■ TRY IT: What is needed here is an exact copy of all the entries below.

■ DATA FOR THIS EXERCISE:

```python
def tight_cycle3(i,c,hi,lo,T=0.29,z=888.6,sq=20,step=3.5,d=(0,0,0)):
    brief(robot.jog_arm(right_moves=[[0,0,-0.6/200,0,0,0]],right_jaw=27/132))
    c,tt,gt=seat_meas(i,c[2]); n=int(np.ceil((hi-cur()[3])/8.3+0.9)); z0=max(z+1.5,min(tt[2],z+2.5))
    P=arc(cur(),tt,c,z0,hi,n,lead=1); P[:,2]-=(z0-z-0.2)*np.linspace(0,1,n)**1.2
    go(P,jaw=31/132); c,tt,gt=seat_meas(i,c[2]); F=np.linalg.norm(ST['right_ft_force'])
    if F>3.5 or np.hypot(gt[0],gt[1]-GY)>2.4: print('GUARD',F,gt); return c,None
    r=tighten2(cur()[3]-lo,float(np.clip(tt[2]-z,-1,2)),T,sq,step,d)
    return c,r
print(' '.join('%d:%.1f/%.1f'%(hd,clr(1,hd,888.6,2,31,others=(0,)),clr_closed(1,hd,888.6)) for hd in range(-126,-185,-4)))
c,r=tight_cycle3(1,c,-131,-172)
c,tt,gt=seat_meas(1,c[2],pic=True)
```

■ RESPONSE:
```python
def tight_cycle3(i,c,hi,lo,T=0.29,z=888.6,sq=20,step=3.5,d=(0,0,0)):
    brief(robot.jog_arm(right_moves=[[0,0,-0.6/200,0,0,0]],right_jaw=27/132))
    c,tt,gt=seat_meas(i,c[2]); n=int(np.ceil((hi-cur()[3])/8.3+0.9)); z0=max(z+1.5,min(tt[2],z+2.5))
    P=arc(cur(),tt,c,z0,hi,n,lead=1); P[:,2]-=(z0-z-0.2)*np.linspace(0,1,n)**1.2
    go(P,jaw=31/132); c,tt,gt=seat_meas(i,c[2]); F=np.linalg.norm(ST['right_ft_force'])
    if F>3.5 or np.hypot(gt[0],gt[1]-GY)>2.4: print('GUARD',F,gt); return c,None
    r=tighten2(cur()[3]-lo,float(np.clip(tt[2]-z,-1,2)),T,sq,step,d)
    return c,r
print(' '.join('%d:%.1f/%.1f'%(hd,clr(1,hd,888.6,2,31,others=(0,)),clr_closed(1,hd,888.6)) for hd in range(-126,-185,-4)))
c,r=tight_cycle3(1,c,-131,-172)
c,tt,gt=seat_meas(1,c[2],pic=True)
```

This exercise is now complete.